Serge Pierrin, 9 augustus 2004. Pierrin, alias 'het skelet', rijdt samen met zijn vriendin, Laetitia Bertolazzi, op de motor in Boncelles. Hij wordt ingehaald door een BMW, vanwaaruit twee mannen het vuur op hem openen. Pierrin is op slag dood. Bertolazzi overleeft. Pierrin is op dat moment een onbekende van het gerecht. Maar de tongen komen los en algauw blijkt dat Pierrin al jaren een ijskoude huurmoordenaar is. Pierrin zou vooral gemoord hebben in opdracht van Tomasi. In gerechtelijke kringen wordt gefluisterd dat Pierrin zeker twintig moorden op zijn geweten heeft. Van de acht moorden in dit dossier zou hij 'alleen' bij die op Vella en Philippe Maréchal betrokken zijn. Maréchal zou de moord op Pierrin bevolen hebben omdat die aan Dalem verklikt zou hebben dat Maréchal ook hem dood wilde. De moord op Pierrin zou uitgevoerd zijn door Bennane, Schraenen en Eric Weyns. Zij ontkennen.

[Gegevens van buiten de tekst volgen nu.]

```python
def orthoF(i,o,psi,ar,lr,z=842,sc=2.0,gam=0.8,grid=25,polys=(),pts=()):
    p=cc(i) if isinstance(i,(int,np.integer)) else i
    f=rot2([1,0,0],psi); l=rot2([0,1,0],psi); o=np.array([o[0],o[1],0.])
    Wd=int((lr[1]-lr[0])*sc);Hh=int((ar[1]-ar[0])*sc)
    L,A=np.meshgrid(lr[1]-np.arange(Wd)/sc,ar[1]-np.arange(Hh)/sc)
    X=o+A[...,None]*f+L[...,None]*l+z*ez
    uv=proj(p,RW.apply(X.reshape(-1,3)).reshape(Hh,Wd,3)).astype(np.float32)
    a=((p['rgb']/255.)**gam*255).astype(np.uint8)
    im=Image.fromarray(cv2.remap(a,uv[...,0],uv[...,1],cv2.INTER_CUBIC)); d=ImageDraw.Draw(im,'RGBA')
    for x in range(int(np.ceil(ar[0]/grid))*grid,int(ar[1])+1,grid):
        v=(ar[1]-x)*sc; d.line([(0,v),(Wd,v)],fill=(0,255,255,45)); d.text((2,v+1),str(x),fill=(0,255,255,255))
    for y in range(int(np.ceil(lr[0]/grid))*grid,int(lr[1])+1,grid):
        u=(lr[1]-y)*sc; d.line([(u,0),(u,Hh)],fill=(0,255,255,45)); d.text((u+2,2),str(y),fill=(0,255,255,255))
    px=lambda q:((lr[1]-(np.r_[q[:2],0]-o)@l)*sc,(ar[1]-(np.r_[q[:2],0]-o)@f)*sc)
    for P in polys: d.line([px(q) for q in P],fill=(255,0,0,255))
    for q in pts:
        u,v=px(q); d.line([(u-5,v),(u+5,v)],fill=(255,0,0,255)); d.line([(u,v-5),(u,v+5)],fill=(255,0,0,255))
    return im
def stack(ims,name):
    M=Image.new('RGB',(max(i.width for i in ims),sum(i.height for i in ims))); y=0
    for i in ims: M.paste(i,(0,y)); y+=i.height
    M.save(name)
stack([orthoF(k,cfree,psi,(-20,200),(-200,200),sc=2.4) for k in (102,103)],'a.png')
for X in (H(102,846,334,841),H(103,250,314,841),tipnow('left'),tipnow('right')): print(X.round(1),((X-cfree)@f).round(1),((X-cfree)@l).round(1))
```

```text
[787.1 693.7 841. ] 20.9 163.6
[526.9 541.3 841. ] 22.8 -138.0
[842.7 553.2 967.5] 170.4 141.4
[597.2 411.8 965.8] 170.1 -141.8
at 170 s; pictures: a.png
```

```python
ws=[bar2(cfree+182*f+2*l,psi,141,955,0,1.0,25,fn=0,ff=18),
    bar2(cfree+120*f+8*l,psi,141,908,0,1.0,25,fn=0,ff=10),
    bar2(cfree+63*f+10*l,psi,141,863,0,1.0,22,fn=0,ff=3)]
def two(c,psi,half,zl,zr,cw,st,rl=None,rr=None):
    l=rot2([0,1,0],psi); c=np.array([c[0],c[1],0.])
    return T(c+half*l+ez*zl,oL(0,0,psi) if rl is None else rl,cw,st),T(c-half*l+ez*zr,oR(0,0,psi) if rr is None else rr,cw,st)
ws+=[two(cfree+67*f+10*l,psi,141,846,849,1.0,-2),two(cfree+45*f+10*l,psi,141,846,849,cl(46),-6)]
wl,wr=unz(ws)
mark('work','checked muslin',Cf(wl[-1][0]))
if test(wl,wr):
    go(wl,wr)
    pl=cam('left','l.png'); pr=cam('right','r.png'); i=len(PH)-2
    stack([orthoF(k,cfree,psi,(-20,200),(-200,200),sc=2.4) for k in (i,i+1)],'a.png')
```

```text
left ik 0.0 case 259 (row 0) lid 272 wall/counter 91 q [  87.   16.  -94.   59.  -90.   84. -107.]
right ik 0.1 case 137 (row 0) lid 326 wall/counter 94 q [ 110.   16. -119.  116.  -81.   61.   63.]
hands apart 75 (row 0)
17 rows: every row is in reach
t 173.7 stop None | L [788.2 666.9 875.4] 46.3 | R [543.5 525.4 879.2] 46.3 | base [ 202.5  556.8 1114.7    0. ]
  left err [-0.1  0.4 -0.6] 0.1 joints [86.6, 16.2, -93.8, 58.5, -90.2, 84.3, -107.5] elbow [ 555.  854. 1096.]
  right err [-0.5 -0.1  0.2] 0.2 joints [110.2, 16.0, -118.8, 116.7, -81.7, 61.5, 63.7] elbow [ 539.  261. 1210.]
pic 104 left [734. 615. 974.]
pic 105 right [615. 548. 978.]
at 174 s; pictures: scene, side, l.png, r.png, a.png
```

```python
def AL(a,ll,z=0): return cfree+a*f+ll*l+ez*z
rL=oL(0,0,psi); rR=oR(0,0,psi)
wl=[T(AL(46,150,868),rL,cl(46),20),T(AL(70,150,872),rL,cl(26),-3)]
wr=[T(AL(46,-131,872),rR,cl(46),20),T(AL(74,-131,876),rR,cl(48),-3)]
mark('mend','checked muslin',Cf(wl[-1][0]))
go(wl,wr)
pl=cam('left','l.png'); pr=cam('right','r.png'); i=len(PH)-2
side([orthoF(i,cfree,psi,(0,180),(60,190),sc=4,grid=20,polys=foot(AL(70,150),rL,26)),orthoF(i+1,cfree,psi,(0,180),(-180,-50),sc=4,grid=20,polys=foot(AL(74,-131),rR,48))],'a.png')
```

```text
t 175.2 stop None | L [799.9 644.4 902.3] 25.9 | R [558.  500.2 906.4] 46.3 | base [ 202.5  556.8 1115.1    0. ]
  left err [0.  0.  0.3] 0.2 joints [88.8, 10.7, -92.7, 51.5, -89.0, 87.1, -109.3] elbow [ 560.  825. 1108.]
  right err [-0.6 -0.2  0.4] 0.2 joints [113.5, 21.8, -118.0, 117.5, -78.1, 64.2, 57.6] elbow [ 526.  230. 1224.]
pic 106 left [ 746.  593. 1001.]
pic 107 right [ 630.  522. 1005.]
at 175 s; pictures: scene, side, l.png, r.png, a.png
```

Leopold Maréchal, 15 september 2004. Maréchal wordt doorzeefd als hij zijn Porsche in de garage wil zetten. Motief: Maréchal heeft te veel vijanden gemaakt. Thierry Dalem heeft van Serge Pierrin te horen gekregen dat Maréchal hem dood wil. Na de dood van Pierrin weet Dalem dat Maréchal nu achter hem aan zal komen. Hij besluit als eerste toe te slaan. Hij vraagt aan Vincent Buret om de moord te plegen. Buret doet dat. Hij is nog altijd op de vlucht. Dalem ontkent.
Philippe Maréchal, 1 februari 2001. Philippe, geen familie van Leopold, is reisagent. Hij wordt neergeschoten op de parking van het ziekenhuis Sart Tilman. Maréchal had ruzie met Weyns, een vrouwenkwestie. Weyns zou het akkefietje hebben laten beslechten door huurmoordenaar Pierrin.